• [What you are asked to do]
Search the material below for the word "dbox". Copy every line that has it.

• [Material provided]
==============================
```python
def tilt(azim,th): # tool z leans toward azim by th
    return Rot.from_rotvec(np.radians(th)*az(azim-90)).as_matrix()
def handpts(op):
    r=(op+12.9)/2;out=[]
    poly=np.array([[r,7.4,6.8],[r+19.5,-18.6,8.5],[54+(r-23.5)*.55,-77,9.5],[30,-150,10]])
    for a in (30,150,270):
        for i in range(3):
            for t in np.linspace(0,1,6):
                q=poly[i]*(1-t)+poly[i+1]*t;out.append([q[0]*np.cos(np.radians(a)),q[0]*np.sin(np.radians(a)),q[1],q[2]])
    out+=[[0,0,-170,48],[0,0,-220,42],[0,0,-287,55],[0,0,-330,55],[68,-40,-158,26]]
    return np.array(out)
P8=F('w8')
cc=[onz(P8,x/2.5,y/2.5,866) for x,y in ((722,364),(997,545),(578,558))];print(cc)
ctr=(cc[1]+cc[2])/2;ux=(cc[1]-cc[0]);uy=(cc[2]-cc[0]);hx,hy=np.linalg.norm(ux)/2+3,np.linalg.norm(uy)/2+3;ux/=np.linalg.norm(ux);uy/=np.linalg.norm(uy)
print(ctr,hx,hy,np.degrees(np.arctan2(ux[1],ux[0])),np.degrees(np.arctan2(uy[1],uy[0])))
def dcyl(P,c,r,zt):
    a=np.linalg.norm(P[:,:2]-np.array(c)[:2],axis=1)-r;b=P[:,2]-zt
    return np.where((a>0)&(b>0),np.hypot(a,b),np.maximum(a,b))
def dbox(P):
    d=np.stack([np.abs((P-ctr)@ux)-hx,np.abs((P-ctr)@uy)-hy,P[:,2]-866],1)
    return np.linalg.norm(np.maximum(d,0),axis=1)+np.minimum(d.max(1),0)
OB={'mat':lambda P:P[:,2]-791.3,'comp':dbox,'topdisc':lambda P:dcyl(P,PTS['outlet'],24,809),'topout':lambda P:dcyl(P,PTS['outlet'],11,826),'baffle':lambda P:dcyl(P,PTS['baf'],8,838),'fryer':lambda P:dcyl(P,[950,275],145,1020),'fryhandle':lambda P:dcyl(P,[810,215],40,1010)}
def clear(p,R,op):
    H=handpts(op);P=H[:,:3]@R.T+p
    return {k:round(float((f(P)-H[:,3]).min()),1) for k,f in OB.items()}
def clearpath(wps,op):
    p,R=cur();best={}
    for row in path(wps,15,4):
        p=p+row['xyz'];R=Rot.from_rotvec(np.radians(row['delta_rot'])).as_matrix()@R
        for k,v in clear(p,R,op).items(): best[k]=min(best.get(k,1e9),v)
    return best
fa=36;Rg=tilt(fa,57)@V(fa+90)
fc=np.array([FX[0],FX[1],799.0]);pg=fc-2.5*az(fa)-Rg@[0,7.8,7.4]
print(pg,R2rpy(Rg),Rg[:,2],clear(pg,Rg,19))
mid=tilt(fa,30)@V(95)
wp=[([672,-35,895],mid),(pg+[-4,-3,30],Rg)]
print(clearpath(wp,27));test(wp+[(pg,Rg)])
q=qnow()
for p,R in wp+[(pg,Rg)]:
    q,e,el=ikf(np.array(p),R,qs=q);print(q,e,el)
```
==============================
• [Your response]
def dbox(P):
OB={'mat':lambda P:P[:,2]-791.3,'comp':dbox,'topdisc':lambda P:dcyl(P,PTS['outlet'],24,809),'topout':lambda P:dcyl(P,PTS['outlet'],11,826),'baffle':lambda P:dcyl(P,PTS['baf'],8,838),'fryer':lambda P:dcyl(P,[950,275],145,1020),'fryhandle':lambda P:dcyl(P,[810,215],40,1010)}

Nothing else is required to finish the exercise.